Post By Charlie Heywood on May 7, 2020

Why a downturn could be a good time to invest in ERP


Times are tough with uncertainty caused by the coronavirus pandemic and an impending global recession weighing heavily on the minds of executives. 

But even dark clouds can have a silver lining. A downturn can present an excellent opportunity to invest in the future and carve out further differentiation from your competitors. It may seem like an audacious decision to invest in ERP during a recession, but there are, in fact, a number of compelling reasons to consider it.


Reduce costs

During a downturn, cost-control becomes ever more critical. A new ERP can deliver benefits by automating manual processes, eliminating activities that don’t add value, and getting more results from the same people and resources.

Better intelligence to make informed decisions

Implementing a new ERP can arm you with the business intelligence and integrated reporting you need to assess the situation, understand the implications for your business, and make the right decisions.

Grow revenue

Declining revenues combined with fixed costs is a recipe for disaster. However, implementing a new ERP can give you access to enhanced CRM capabilities.

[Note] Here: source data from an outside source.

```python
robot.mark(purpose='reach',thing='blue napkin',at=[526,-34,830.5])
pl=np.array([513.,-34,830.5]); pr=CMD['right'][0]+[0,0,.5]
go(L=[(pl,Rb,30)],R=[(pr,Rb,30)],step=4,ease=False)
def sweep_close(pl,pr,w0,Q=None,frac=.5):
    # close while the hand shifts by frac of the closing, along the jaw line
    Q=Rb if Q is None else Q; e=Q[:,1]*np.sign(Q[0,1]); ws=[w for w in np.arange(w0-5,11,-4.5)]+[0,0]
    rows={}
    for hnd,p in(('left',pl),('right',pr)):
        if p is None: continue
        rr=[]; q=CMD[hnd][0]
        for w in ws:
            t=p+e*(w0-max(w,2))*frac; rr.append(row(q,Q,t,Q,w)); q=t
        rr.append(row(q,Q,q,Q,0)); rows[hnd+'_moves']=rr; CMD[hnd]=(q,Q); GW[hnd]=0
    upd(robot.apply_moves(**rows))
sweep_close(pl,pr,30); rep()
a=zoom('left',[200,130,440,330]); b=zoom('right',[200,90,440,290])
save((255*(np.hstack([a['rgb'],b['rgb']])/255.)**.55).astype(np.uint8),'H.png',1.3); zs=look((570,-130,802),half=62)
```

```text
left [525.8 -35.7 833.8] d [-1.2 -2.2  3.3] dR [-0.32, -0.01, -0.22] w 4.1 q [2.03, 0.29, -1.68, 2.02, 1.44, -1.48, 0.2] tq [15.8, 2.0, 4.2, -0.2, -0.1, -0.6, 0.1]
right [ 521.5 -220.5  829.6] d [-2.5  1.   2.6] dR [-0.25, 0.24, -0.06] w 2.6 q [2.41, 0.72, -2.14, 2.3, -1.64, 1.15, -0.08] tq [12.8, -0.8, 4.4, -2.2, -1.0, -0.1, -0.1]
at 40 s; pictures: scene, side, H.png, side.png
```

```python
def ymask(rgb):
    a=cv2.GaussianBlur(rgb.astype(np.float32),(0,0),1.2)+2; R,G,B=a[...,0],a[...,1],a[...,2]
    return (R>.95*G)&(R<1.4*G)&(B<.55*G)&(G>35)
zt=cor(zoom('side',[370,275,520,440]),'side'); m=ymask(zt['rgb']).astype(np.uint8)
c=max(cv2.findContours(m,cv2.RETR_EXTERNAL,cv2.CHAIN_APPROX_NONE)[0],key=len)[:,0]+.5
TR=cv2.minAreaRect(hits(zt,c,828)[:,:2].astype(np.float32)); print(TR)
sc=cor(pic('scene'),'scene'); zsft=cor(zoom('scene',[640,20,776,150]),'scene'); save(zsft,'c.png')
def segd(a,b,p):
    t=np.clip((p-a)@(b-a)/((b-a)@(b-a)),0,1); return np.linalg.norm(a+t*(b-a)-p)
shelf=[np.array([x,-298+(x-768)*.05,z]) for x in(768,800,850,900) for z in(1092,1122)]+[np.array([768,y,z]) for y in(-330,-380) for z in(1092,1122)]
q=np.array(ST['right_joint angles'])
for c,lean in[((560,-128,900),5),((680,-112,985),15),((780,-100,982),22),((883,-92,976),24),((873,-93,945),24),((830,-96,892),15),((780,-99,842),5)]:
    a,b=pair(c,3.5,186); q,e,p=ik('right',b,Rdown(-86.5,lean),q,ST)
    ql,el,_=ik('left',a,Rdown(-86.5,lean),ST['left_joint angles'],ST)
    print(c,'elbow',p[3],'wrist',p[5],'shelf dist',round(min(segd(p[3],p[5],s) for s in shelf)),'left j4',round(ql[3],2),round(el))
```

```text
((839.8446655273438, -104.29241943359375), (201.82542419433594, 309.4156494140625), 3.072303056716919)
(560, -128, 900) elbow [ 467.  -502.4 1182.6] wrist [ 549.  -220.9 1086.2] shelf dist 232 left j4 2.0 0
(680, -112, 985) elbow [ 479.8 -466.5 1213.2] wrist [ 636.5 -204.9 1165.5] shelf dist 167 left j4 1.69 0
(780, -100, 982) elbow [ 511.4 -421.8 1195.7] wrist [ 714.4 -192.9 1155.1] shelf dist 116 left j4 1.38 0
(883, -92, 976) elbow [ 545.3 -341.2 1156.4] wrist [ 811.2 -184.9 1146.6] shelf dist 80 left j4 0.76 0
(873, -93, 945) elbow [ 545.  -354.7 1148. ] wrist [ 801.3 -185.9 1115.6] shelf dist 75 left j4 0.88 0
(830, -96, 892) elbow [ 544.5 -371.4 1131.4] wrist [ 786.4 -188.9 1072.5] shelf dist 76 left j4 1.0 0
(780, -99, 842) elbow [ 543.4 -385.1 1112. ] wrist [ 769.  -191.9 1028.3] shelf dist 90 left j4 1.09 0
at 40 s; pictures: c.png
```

A strong CRM empowers your sales team to nurture existing relationships, improve key account management to retain major customers, and generate targeted leads to win new business ultimately.   This is valuable throughout any business cycle, but in a recession, it can mean the difference between ruin, survival, or flourishing.

Improve customer service

A downturn is no time to let up on tools that make it easier to serve your customer base. You should focus on providing better service than ever to retain customers. An ERP system helps companies deliver goods to your customers faster; it improves productivity and offers inventory control. A modern system also fosters better customer communication through reliable lead, opportunity, and quote tracking. All these elements drive better customer engagement resulting in client retention.

Increase operational efficiencies

If implemented effectively, an ERP can improve efficiencies such as tightening control of financial transactions, reducing errors, providing up to the minute information, reducing paperwork and duplication by automating tasks, and introducing workflows based on conditions related to your processes.

Negotiate a better licencing deal

The downturn may affect major software houses, and it’s not unknown for vendors to turn to more aggressive pricing to try to maintain revenue in the face of reduced demand.

Improve compliance

Hardly any industry is escaping increasing compliance demands. New regulations add to the burden of running a business during already trying times.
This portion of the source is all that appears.